The G7 nations, at this week’s summit in Germany, have called for “a decarbonisation of the global economy over the course of this century”. Of course, this group of nations is among those most heavily in favour of strong climate action, but the opportunities for climate-friendly growth are everywhere.
The G7 declaration supports a cut in global emissions at “the upper end” of the 40-70% range by 2050 recommended by the Intergovernmental Panel on Climate Change (IPCC), by “striving for a transformation” in energy production.
This call for decarbonisation is the right message, but on the wrong timescale. The low-carbon transformation needs to happen largely by the middle, not the end, of this century.
The recipe for a low-carbon energy system has three essential ingredients, as set out in the global and Australian reports by the Deep Decarbonisation Pathways Project (of which I am a research partner).
First, achieve radical improvements in energy productivity – the amount of economic output per unit of energy use. Most aspects of most economies are far below the energy efficiency frontier. You’re probably reading this in a building that uses far more energy than necessary, and you might have travelled there in a relatively inefficient car. And depending on what industry you work in, there is a fair chance that it uses outdated equipment somewhere within its operation.
Second, take the carbon out of the energy supply. Crucially, that means replacing coal and gas in the electricity sector (and other industries) with renewable sources and nuclear power, and using carbon capture and storage where feasible.
Third, shift any direct fuel use to decarbonised electricity, for example by adopting electric cars and electric heating.
Added to this mix is the need to improve various industrial processes, as well as forest protection and carbon uptake on the land.
The toughest challenge
A carbon-free energy supply may seem difficult to achieve. Today, the world’s energy system is heavily based on fossil fuels: coal and oil account for about 30% each of total energy supply, and gas for another 20% or so. Low- or zero-carbon energy sources together account for the remaining 20%.
And yet the transition can be made, and without great cost if it’s done in smart ways.
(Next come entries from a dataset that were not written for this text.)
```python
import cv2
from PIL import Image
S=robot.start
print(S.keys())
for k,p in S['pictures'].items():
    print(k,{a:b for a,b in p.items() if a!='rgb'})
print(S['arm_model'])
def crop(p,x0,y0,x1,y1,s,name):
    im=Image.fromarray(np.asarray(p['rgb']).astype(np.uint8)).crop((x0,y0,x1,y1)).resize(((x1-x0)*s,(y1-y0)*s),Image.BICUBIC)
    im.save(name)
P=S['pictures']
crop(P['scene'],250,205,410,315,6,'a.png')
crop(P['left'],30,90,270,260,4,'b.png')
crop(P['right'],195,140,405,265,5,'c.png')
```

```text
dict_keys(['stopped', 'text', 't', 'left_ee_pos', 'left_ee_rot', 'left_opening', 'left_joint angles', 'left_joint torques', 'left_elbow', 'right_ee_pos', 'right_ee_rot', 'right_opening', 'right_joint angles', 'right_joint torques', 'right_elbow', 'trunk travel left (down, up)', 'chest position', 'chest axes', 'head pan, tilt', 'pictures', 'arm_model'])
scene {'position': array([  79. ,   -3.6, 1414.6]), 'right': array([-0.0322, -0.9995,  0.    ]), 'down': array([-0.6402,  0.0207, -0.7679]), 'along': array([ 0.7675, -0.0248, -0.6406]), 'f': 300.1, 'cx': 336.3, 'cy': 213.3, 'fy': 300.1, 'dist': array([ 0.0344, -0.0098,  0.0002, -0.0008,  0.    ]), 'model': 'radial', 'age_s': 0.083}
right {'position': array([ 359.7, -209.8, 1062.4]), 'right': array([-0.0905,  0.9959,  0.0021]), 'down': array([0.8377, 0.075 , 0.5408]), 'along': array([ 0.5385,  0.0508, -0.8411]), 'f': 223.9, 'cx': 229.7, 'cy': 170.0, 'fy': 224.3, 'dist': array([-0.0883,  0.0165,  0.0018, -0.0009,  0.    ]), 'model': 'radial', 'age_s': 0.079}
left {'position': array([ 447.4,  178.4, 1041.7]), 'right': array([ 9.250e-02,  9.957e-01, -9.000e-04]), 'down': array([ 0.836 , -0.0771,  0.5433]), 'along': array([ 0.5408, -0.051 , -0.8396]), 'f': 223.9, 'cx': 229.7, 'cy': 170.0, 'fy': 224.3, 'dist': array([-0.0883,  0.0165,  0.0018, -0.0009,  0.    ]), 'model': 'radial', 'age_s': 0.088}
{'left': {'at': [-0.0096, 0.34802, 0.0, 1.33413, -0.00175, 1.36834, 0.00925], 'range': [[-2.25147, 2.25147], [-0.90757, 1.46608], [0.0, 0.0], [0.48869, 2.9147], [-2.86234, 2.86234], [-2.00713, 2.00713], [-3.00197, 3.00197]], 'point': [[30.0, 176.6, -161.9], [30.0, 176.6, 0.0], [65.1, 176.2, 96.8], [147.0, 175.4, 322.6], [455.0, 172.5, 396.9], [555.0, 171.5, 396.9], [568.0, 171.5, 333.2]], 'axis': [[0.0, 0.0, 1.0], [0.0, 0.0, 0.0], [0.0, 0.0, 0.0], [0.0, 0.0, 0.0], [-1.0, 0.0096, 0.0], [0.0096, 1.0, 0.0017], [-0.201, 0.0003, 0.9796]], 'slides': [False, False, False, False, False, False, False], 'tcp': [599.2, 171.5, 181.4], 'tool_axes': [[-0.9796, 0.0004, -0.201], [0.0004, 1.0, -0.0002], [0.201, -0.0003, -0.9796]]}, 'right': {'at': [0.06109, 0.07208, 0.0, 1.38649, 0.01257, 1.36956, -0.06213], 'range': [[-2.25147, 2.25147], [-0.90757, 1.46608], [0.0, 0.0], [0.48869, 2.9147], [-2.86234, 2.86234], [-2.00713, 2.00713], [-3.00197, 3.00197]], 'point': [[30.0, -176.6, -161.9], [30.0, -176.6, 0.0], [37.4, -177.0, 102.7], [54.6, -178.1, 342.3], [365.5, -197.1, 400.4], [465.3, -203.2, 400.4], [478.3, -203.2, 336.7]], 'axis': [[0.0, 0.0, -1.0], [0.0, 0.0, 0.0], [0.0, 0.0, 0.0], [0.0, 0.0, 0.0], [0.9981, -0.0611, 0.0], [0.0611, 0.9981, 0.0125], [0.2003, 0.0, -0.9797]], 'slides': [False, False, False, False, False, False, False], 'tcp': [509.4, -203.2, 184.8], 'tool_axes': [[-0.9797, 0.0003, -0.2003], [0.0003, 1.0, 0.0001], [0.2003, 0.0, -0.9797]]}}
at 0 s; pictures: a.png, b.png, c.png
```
It will require a big change in investment patterns, but concentrated in a very small part of the global economy. The key is the falling cost of clean energy sources, especially renewable power, which allows a steady phasing out of the existing high-carbon infrastructure.
Each ageing coal-fired power station that comes offline needs to be replaced with renewable power and energy storage. The estimates of costs of reducing emissions have fallen significantly over recent years.
It can be done, and indeed it needs to be done much faster than the G7’s time frame of “over the course of this century”. To meet internationally agreed climate goals, decarbonisation needs to happen largely over the next three to four decades.
Most of the carbon-intensive infrastructure in the developed world will come to the end of its lifetime during that period anyway. The key is to stop building new fossil fuel infrastructure, and to support accelerated turnover to clean technologies.
Easy for the G7 to say?
Among the various clubs of nations, the G7 is perhaps the most receptive to calls for climate change action. It comprises the United States, the United Kingdom, Germany, France, Italy, Japan and Canada. Of these, only Canada relies heavily on fossil fuel exports, and the United States sees an advantage to its natural gas industry as a transition fuel that is cleaner than coal.
What’s more, each of the G7 countries has domestic industries that will benefit from a global energy transformation. From electric cars to nuclear power stations to smart grids, low-carbon is a giant business opportunity.
In fact, this kind of declaration is something that China might well also be prepared to sign. China sees the need to act on climate change, it wants to limit the use of fossil fuels – which would also cut air pollution and import dependency – and sees its industries as potential leaders in the energy technologies of the future.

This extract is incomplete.